Na manhã seguinte, sai para a rua, para brincar com meu aviãozinho de madeira, e vi debaixo do cinamomo em frente de casa, um Potrilho Rosilho Negro encilhado. Pensei que era de algum freguês do pai, mas depois lembrei que não podia, pois o pai não abria a barbearia no Natal.

Daí a pouco, notei meu pai e seu Antenor, conversando na frente da casa, e o meu pai balançava a cabeça, como quem diz não. Imaginei que o seu Antenor queria que ele abrisse a barbearia, e sai dali e continuei brincando com o meu aviãozinho. Não demorou muito, o pai me chamou para junto deles, e pediu que chamasse meus amigos para perto.

Quando juntou a turma toda, o seu Antenor disse:

Olha Guri: o teu pai não queria aceitar este presente. Eu perguntei: Que presente o senhor queria dar pro pai?

Ele respondeu, não é pro teu pai, este velho rabugento, é para ti. E se ele não deixar tu aceitar este cavalo aqui, eu vou ter que dar uma “sumanta” de Rabo de Tatu nele”.

Meu pai disse, olha Antenor, se tu estás dando como recompensa, eu não aceito, mas se é para satisfazer tua vontade, (aí vi uma lágrima correr nos olhos de meu pai e outra nos do seu Antenor) eu aceito, pois o guri, estava trabalhando na telefônica para comprar um cavalo.

O seu Antenor então disse: Bom, agora ele não precisa mais entregar fonogramas a pé, pode entregar a cavalo.

E tem mais, gurizada, todo mundo pra confeitaria que hoje tem doce de graça para todo o piazedo; Imaginem a felicidade da turma!

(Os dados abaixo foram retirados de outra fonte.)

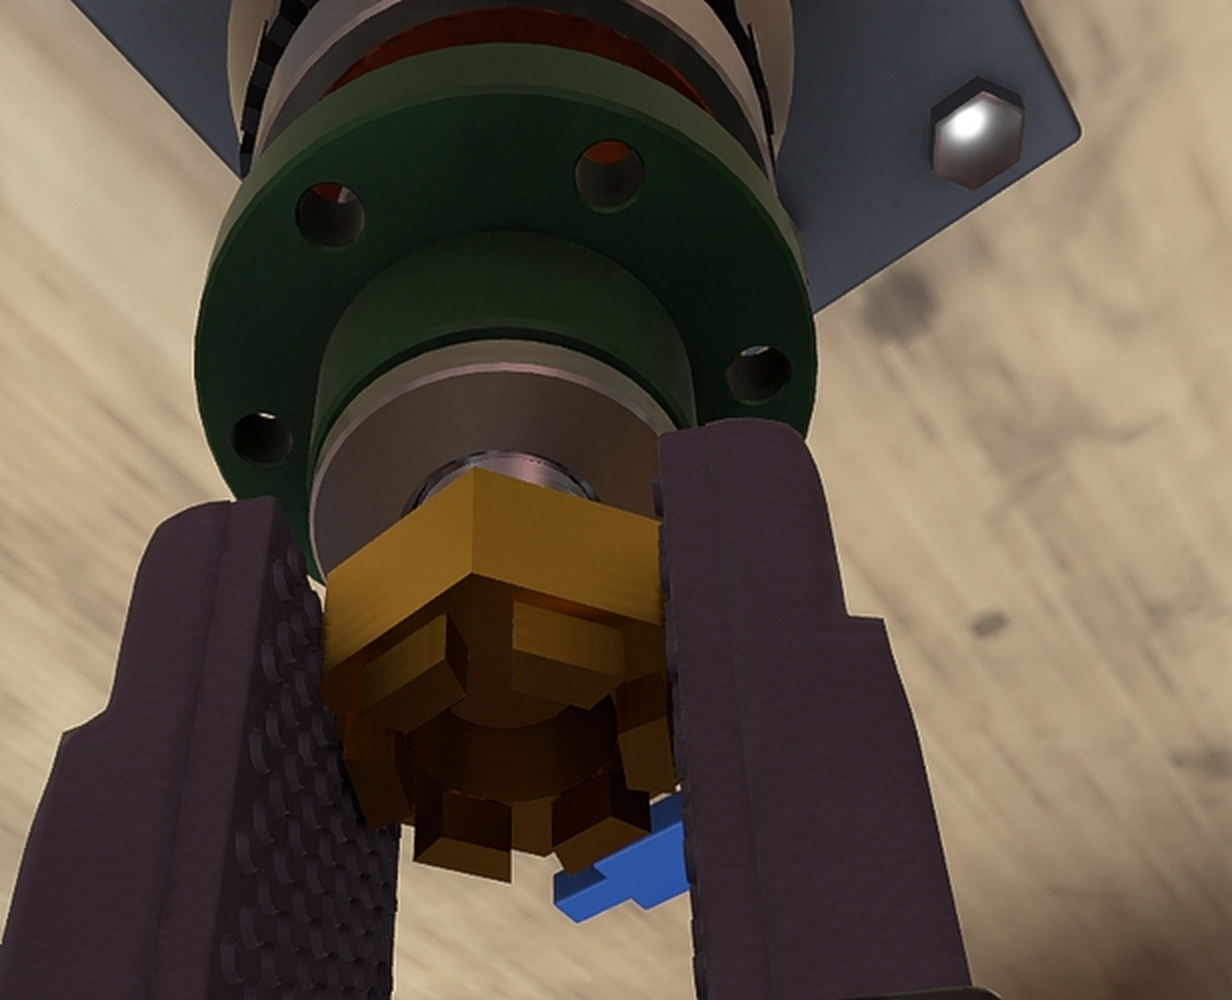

Eu continuei a entregar meus fonogramas a cavalo, e juntar meu dinheiro que o pai colocava na caderneta da Caixa Econômica.

Este dinheiro me ajudou, mais tarde a comprar o Uniforme e os livros, quando passei a estudar no Ginásio, onde passei no Exame de Admissão com o 1º lugar da turma.

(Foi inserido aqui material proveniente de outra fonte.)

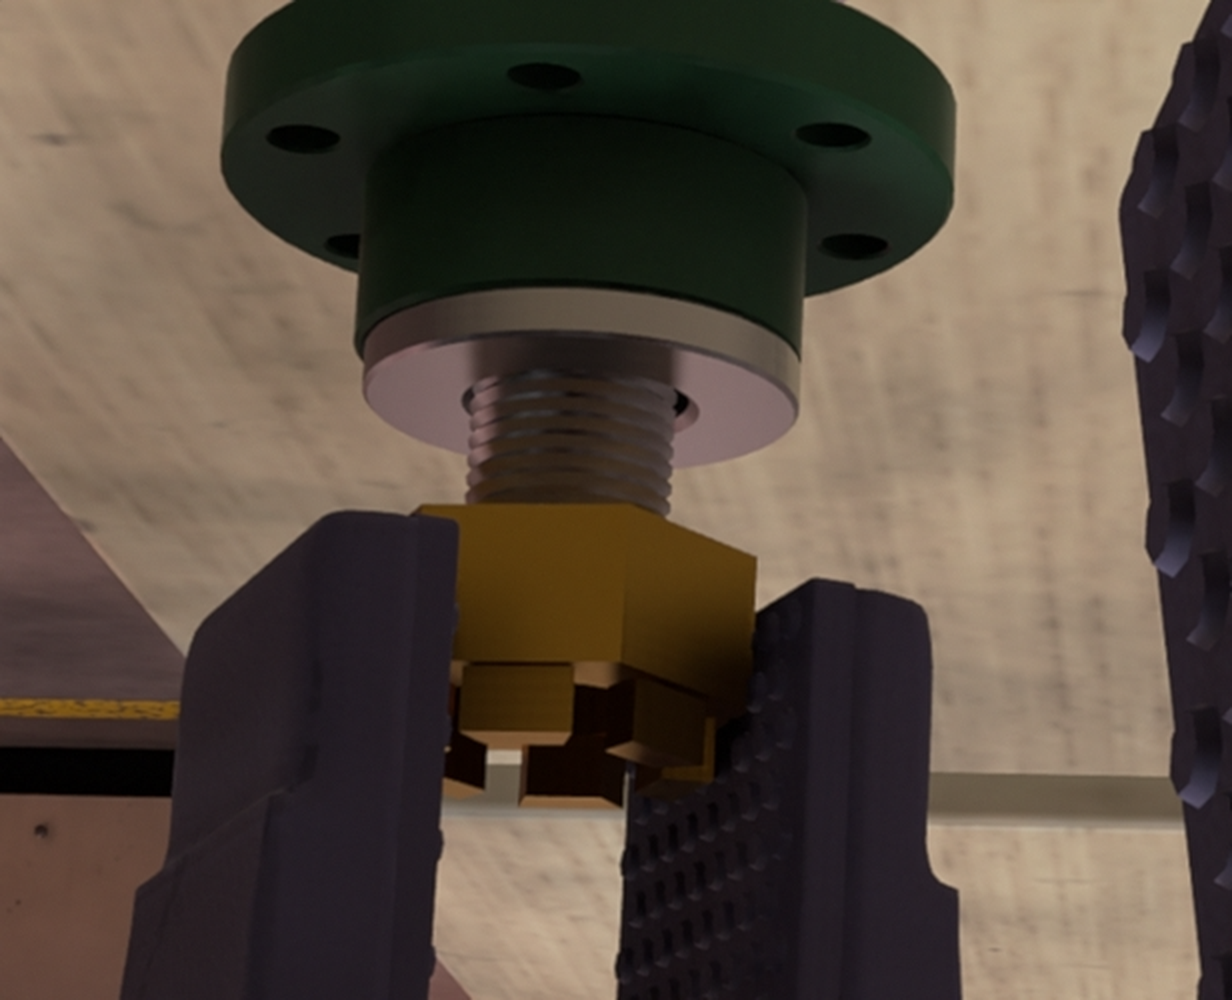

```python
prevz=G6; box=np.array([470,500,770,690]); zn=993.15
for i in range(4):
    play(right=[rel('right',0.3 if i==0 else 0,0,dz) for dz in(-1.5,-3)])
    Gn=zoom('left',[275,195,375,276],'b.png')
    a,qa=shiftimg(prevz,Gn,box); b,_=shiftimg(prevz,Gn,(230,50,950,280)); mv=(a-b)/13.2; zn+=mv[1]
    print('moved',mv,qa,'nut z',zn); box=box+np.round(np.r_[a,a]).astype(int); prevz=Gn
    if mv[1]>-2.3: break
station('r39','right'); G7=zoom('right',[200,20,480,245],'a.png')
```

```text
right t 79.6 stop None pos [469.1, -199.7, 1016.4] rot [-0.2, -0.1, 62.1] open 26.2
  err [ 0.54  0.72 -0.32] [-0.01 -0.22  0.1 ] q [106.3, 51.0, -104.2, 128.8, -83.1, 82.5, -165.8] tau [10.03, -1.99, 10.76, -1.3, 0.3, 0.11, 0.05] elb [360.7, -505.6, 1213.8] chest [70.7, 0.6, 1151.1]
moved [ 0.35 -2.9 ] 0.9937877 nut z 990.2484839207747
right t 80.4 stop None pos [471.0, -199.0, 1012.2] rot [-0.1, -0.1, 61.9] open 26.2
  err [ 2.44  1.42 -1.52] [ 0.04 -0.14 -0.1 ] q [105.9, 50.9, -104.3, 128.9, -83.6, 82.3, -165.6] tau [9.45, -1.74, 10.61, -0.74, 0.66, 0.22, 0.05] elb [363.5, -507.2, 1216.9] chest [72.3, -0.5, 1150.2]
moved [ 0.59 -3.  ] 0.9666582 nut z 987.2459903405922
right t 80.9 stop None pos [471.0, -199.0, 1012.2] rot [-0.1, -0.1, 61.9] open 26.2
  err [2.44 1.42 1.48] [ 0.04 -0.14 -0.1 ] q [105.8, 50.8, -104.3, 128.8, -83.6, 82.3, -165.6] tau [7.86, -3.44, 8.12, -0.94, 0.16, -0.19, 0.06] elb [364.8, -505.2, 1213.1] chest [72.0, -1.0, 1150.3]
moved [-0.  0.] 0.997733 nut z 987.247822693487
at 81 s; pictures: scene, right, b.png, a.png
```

De tudo isto, ficou na minha memória que, a honestidade é obrigação, e que o trabalho com seriedade, não atrapalha o estudo de quem quer ser alguém na vida.

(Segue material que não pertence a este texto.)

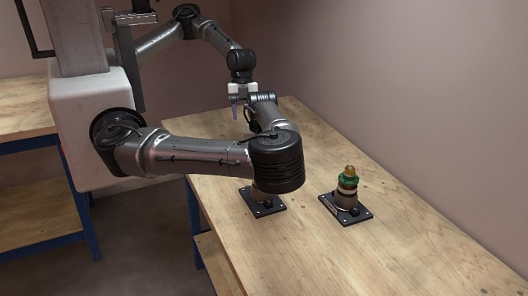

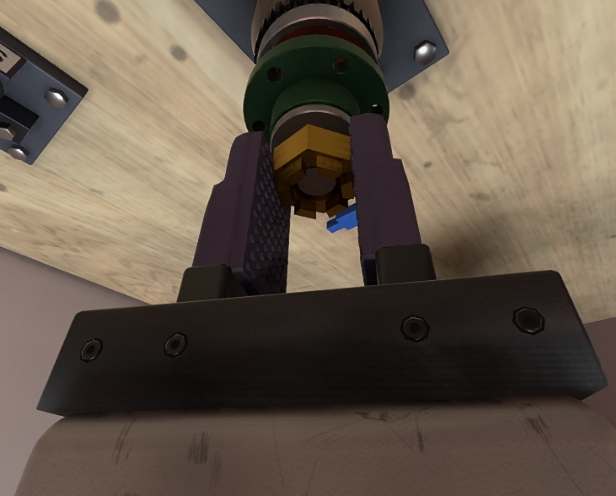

Aquele foi o Natal mais feliz que tive, tanto pelo presente, como pelos conselhos de meu pai, que até hoje trago comigo. E pelas palavras de minha mãe que me dizia. “Estuda, porque o saber não ocupa lugar, e ninguém te pode arrancar. Graças a eles, consegui nortear minha vida dentro da honestidade e trabalho.